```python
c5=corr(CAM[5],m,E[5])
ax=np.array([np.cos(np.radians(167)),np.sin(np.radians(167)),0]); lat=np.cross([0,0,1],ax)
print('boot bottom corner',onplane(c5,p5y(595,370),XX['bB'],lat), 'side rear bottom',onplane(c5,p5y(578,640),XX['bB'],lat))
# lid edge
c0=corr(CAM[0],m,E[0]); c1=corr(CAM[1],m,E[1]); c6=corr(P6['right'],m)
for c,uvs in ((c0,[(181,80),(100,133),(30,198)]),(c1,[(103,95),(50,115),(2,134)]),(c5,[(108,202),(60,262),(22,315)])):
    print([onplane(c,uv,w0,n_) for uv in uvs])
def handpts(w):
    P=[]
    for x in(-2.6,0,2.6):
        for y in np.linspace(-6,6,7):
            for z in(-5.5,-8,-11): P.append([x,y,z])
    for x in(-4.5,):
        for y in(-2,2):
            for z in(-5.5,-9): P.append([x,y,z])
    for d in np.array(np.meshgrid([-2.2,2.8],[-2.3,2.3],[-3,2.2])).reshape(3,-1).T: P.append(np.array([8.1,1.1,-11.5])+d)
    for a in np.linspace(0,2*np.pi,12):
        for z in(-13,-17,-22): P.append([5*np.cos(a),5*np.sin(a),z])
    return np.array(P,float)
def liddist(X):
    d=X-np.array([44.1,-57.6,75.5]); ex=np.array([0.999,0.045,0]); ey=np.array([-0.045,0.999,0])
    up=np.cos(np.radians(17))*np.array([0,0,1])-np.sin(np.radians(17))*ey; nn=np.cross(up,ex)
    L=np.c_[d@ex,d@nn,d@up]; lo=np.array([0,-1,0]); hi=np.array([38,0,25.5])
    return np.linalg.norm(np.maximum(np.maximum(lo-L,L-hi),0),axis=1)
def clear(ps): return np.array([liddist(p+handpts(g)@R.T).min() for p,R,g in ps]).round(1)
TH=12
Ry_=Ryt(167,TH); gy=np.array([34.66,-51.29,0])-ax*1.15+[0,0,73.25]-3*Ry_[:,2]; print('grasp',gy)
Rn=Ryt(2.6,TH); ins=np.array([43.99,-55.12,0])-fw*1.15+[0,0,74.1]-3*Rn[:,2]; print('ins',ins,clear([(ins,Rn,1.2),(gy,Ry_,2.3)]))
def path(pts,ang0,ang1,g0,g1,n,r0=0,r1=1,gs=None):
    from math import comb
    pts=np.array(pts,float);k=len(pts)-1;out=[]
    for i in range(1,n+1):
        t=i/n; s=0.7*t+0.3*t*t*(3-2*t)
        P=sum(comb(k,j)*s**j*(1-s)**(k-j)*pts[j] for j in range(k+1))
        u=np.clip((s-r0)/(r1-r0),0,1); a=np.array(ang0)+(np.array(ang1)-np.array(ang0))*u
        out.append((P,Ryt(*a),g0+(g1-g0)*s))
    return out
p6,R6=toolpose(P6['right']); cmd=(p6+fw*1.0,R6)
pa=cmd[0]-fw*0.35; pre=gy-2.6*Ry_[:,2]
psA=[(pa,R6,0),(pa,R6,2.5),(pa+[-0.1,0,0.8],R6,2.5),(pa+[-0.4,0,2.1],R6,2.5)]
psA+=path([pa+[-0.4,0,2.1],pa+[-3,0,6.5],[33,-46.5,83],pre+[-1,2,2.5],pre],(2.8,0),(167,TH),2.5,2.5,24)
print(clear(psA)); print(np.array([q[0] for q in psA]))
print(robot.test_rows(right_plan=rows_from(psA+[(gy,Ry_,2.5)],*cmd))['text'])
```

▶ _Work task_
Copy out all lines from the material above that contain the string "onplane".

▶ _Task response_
print('boot bottom corner',onplane(c5,p5y(595,370),XX['bB'],lat), 'side rear bottom',onplane(c5,p5y(578,640),XX['bB'],lat))
    print([onplane(c,uv,w0,n_) for uv in uvs])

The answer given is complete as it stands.